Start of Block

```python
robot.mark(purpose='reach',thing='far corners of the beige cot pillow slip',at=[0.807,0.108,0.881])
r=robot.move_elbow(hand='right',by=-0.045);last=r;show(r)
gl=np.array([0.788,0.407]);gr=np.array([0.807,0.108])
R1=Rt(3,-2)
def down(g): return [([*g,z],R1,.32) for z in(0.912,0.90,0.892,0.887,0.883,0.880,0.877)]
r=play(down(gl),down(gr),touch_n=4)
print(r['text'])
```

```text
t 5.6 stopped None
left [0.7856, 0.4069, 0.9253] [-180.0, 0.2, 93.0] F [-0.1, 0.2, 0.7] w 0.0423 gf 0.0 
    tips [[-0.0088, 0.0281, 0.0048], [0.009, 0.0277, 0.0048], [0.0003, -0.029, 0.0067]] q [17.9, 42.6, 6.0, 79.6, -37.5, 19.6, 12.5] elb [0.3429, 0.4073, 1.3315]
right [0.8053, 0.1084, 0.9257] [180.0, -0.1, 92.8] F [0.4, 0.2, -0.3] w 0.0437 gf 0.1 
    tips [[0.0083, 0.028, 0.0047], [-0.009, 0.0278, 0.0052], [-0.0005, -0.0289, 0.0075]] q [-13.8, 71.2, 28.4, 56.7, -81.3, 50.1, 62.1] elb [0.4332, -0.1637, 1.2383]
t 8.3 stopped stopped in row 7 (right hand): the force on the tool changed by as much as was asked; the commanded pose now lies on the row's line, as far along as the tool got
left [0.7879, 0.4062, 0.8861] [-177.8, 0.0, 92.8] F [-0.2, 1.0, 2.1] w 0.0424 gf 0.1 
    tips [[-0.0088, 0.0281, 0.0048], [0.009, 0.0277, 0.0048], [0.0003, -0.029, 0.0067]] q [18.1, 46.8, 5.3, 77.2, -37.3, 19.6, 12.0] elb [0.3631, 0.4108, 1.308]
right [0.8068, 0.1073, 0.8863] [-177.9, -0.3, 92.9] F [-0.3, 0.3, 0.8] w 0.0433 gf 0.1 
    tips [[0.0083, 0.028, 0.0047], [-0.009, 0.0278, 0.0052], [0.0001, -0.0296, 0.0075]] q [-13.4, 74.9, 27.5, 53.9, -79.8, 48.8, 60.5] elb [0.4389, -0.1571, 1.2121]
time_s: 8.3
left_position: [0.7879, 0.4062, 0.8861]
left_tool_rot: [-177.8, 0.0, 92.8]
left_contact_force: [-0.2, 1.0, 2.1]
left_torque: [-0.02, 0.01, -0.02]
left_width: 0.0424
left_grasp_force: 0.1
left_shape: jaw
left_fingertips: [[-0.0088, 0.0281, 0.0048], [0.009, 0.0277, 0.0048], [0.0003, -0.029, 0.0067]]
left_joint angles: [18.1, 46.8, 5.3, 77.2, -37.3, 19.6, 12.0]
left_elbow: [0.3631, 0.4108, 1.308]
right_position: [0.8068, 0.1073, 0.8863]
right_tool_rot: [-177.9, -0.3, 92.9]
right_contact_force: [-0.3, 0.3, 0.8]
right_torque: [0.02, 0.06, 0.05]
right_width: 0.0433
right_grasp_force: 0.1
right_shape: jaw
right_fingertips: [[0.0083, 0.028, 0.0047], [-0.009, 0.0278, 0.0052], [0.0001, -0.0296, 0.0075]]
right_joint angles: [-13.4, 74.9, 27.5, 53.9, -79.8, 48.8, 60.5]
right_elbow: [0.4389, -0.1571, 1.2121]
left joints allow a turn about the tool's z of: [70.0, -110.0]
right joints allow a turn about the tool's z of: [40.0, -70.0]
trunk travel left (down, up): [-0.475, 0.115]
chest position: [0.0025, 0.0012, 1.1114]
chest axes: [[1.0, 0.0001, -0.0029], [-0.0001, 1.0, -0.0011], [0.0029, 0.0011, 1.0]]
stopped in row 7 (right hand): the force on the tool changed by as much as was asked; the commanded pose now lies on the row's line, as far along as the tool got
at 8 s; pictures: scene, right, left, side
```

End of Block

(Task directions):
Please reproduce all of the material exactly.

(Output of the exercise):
```python
robot.mark(purpose='reach',thing='far corners of the beige cot pillow slip',at=[0.807,0.108,0.881])
r=robot.move_elbow(hand='right',by=-0.045);last=r;show(r)
gl=np.array([0.788,0.407]);gr=np.array([0.807,0.108])
R1=Rt(3,-2)
def down(g): return [([*g,z],R1,.32) for z in(0.912,0.90,0.892,0.887,0.883,0.880,0.877)]
r=play(down(gl),down(gr),touch_n=4)
print(r['text'])
```

```text
t 5.6 stopped None
left [0.7856, 0.4069, 0.9253] [-180.0, 0.2, 93.0] F [-0.1, 0.2, 0.7] w 0.0423 gf 0.0 
    tips [[-0.0088, 0.0281, 0.0048], [0.009, 0.0277, 0.0048], [0.0003, -0.029, 0.0067]] q [17.9, 42.6, 6.0, 79.6, -37.5, 19.6, 12.5] elb [0.3429, 0.4073, 1.3315]
right [0.8053, 0.1084, 0.9257] [180.0, -0.1, 92.8] F [0.4, 0.2, -0.3] w 0.0437 gf 0.1 
    tips [[0.0083, 0.028, 0.0047], [-0.009, 0.0278, 0.0052], [-0.0005, -0.0289, 0.0075]] q [-13.8, 71.2, 28.4, 56.7, -81.3, 50.1, 62.1] elb [0.4332, -0.1637, 1.2383]
t 8.3 stopped stopped in row 7 (right hand): the force on the tool changed by as much as was asked; the commanded pose now lies on the row's line, as far along as the tool got
left [0.7879, 0.4062, 0.8861] [-177.8, 0.0, 92.8] F [-0.2, 1.0, 2.1] w 0.0424 gf 0.1 
    tips [[-0.0088, 0.0281, 0.0048], [0.009, 0.0277, 0.0048], [0.0003, -0.029, 0.0067]] q [18.1, 46.8, 5.3, 77.2, -37.3, 19.6, 12.0] elb [0.3631, 0.4108, 1.308]
right [0.8068, 0.1073, 0.8863] [-177.9, -0.3, 92.9] F [-0.3, 0.3, 0.8] w 0.0433 gf 0.1 
    tips [[0.0083, 0.028, 0.0047], [-0.009, 0.0278, 0.0052], [0.0001, -0.0296, 0.0075]] q [-13.4, 74.9, 27.5, 53.9, -79.8, 48.8, 60.5] elb [0.4389, -0.1571, 1.2121]
time_s: 8.3
left_position: [0.7879, 0.4062, 0.8861]
left_tool_rot: [-177.8, 0.0, 92.8]
left_contact_force: [-0.2, 1.0, 2.1]
left_torque: [-0.02, 0.01, -0.02]
left_width: 0.0424
left_grasp_force: 0.1
left_shape: jaw
left_fingertips: [[-0.0088, 0.0281, 0.0048], [0.009, 0.0277, 0.0048], [0.0003, -0.029, 0.0067]]
left_joint angles: [18.1, 46.8, 5.3, 77.2, -37.3, 19.6, 12.0]
left_elbow: [0.3631, 0.4108, 1.308]
right_position: [0.8068, 0.1073, 0.8863]
right_tool_rot: [-177.9, -0.3, 92.9]
right_contact_force: [-0.3, 0.3, 0.8]
right_torque: [0.02, 0.06, 0.05]
right_width: 0.0433
right_grasp_force: 0.1
right_shape: jaw
right_fingertips: [[0.0083, 0.028, 0.0047], [-0.009, 0.0278, 0.0052], [0.0001, -0.0296, 0.0075]]
right_joint angles: [-13.4, 74.9, 27.5, 53.9, -79.8, 48.8, 60.5]
right_elbow: [0.4389, -0.1571, 1.2121]
left joints allow a turn about the tool's z of: [70.0, -110.0]
right joints allow a turn about the tool's z of: [40.0, -70.0]
trunk travel left (down, up): [-0.475, 0.115]
chest position: [0.0025, 0.0012, 1.1114]
chest axes: [[1.0, 0.0001, -0.0029], [-0.0001, 1.0, -0.0011], [0.0029, 0.0011, 1.0]]
stopped in row 7 (right hand): the force on the tool changed by as much as was asked; the commanded pose now lies on the row's line, as far along as the tool got
at 8 s; pictures: scene, right, left, side
```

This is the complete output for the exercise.